"A principal may be expected to take pride in his dealings with other principals, in his expertise in some special field, or in macroscopic evidence of the results of his work, such as sales volume, cases successfully handled, etc. He is less likely to be motivated by the development of supporting skills, such a learning the intricacies of his firm's computing system. This may be contrasted with the pride a secretary might take in such skills as typing, shorthand, or filing. Furthermore, a principal will devote less time to the exercise of such skills."
“The term "principal" will denote a person who works in an office and whose productivity is, or could be, substantially enhanced by secretarial support. Principals' roles include manager, administrator, and professional; and they are found in all major industries, in government, and in education, law, and medicine. [...] The productivity of many principals is difficult to measure. We shall not deal explicitly with this problem.”
Someone whose output is hard to directly measure? How does this differ from other indirect job roles?
Without bitsavers, a large part of computing history would be lost. This is about one of the highly relevant developments in the history of personal computing - the commercialization of the graphical user interface. Thanks for posting this!
It was an influence on the use of icons in the Lisa UI, referenced by the other papers in the same directory. Note the original comment was the commercialization of the graphical UI. This paper was also before the release of the Xerox Star in 1981
Smalltalk-80 on Alto had no icons, or desktop metaphor. We didn't get that until the Star (Xerox Dandelion) and the Lisa.
I had always assumed the Lisa folks took that from the Star, but seeing this paper I'm wondering if that assumption is not fully correct.
The Alto was a beautiful machine, but the software that ran on it doesn't bear a lot of resemblance to a Mac or Lisa or even the Star. Fire up the classic Smalltalk-80 interface on Squeak and you'll see what I mean. It's a brilliant system, but in the end it's an IDE written in Smalltalk for writing more Smalltalk programs. There's not a lot of "end user" there. Other software that ran on the Alto wasn't much different.
Xerox was very protective of the UI work going on for Star.
The Lisa UI papers go into the details of how Apple's UI evolved.
From another thread
https://scs.hosted.panopto.com/Panopto/Pages/Viewer.aspx?id=...
Has Bill's pictures of how the UI evolved and with the exception of some influences after seeing the Star at the intro happened independently.
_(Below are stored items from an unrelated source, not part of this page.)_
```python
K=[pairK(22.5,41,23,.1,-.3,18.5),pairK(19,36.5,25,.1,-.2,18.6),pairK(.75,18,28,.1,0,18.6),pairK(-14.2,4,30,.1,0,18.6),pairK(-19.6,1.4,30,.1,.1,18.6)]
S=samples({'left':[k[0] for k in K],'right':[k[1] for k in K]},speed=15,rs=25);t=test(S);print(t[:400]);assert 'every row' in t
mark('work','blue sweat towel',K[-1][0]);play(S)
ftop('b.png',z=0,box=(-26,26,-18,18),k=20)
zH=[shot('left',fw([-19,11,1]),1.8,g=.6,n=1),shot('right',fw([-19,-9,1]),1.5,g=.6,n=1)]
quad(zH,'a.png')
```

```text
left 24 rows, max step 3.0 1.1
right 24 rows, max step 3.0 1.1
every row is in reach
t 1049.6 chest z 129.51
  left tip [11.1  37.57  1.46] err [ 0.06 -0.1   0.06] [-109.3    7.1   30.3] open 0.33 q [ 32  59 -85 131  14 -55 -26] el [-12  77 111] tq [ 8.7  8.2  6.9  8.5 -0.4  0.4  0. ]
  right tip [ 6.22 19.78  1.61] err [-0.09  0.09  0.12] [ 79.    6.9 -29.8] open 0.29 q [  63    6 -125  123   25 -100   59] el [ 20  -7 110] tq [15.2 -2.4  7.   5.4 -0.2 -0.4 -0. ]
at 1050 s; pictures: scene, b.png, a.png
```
Software on the Alto was a collection of experiments built by computer scientists. The one exception was Tesler's Gypsy system built for Ginn Publishing.
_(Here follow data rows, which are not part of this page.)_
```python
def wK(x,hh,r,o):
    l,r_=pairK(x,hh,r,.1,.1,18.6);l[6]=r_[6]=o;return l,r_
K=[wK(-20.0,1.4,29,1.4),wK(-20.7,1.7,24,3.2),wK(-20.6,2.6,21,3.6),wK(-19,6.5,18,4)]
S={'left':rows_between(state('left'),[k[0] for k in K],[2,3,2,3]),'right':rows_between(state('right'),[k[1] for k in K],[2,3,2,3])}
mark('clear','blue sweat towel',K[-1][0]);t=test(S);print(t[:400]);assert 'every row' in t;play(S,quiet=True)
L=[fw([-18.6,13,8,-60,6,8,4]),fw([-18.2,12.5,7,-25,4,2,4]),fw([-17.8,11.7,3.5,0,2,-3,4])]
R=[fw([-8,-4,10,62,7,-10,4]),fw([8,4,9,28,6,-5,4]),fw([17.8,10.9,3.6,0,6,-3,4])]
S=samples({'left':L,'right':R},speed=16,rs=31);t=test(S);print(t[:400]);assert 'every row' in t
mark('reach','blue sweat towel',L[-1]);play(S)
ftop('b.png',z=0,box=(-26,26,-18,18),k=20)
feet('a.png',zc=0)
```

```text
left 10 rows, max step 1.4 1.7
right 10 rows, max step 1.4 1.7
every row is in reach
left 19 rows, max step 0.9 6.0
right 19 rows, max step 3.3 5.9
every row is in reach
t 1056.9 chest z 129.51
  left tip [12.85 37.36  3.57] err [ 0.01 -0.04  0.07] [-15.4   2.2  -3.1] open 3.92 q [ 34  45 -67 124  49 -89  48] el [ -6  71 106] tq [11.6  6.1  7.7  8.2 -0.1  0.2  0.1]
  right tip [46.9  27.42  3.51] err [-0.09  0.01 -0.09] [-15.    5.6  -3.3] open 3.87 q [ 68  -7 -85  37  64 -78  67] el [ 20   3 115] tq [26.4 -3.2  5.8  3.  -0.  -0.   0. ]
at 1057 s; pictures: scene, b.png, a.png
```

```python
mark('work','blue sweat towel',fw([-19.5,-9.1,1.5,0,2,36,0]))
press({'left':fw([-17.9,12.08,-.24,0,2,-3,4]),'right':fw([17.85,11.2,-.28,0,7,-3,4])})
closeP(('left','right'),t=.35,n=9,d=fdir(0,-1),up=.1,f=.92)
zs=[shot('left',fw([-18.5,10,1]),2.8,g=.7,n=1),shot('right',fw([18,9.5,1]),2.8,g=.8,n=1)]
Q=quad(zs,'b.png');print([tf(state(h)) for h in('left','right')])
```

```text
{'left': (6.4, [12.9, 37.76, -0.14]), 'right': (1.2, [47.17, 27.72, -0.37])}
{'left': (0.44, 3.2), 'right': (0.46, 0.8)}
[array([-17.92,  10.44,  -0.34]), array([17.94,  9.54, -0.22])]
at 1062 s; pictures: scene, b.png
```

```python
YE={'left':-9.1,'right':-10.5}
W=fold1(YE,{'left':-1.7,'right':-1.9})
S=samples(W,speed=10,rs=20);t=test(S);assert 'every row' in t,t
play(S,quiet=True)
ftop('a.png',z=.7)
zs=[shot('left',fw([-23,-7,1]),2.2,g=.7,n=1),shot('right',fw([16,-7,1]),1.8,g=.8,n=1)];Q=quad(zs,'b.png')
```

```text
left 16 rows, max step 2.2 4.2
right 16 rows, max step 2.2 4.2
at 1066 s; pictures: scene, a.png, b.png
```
Xerox SDD and the Star were tasked with turning PARC's research into a product.
http://bitsavers.org/pdf/xerox/sdd/
and they did it slightly ahead of Apple but the big difference was their use
of PARC's strongly typed programming language (Mesa) and its single address
space 16 bit microcoded processor instead of something that was HP-like (PASCAL and segmented multitasking).
I was extremely lucky to have stumbled upon boxes of SDD documentation and source listings in the warehouse of a silicon valley surplus store that cleaned out the SDD building in Palo Alto in the 80s to get much of the documentation that is in that directory on bitsavers. More than you ever wanted to know about Mesa can be found in http://bitsavers.org/pdf/xerox/mesa/ Additional history of Mesa can be traced back to SAIL and SRI, but not all of that is on line yet.
Yes, but Xerox unfortunately never managed to turn their great ideas into a (commercially successful) product. Otherwise we would perhaps all work with Smalltalk or Lisp machines today - or maybe Oberon, Niklaus Wirth's work was also significantly influenced by his sabbatical at Xerox PARC...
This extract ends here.